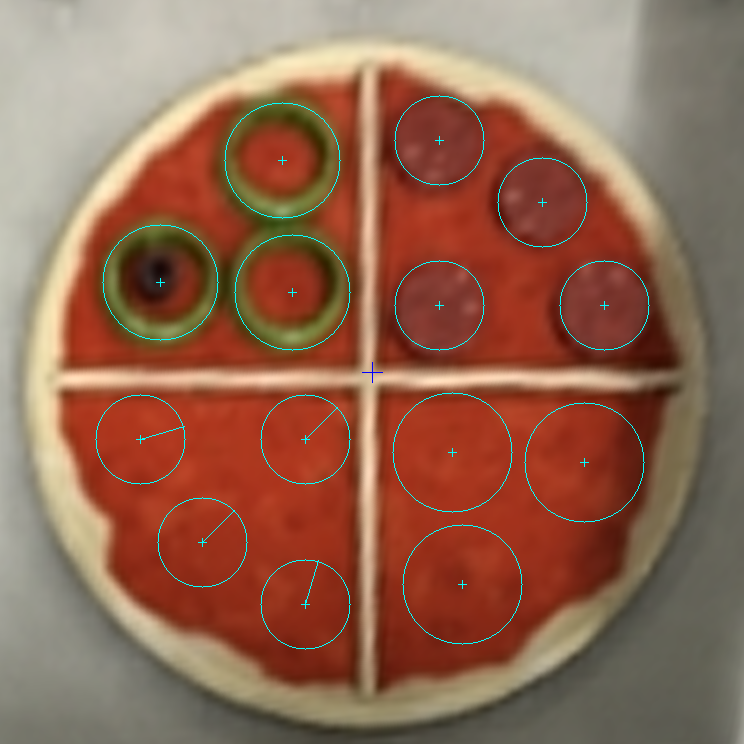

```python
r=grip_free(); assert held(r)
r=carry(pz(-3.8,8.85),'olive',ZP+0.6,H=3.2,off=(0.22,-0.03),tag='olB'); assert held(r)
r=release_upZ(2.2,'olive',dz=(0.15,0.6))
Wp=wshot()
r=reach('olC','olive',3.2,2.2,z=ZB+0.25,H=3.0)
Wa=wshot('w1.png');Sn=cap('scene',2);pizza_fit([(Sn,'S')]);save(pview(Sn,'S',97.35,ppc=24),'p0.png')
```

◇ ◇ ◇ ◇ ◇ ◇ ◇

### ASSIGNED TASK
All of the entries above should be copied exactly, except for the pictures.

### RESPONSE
```python
r=grip_free(); assert held(r)
r=carry(pz(-3.8,8.85),'olive',ZP+0.6,H=3.2,off=(0.22,-0.03),tag='olB'); assert held(r)
r=release_upZ(2.2,'olive',dz=(0.15,0.6))
Wp=wshot()
r=reach('olC','olive',3.2,2.2,z=ZB+0.25,H=3.0)
Wa=wshot('w1.png');Sn=cap('scene',2);pizza_fit([(Sn,'S')]);save(pview(Sn,'S',97.35,ppc=24),'p0.png')
```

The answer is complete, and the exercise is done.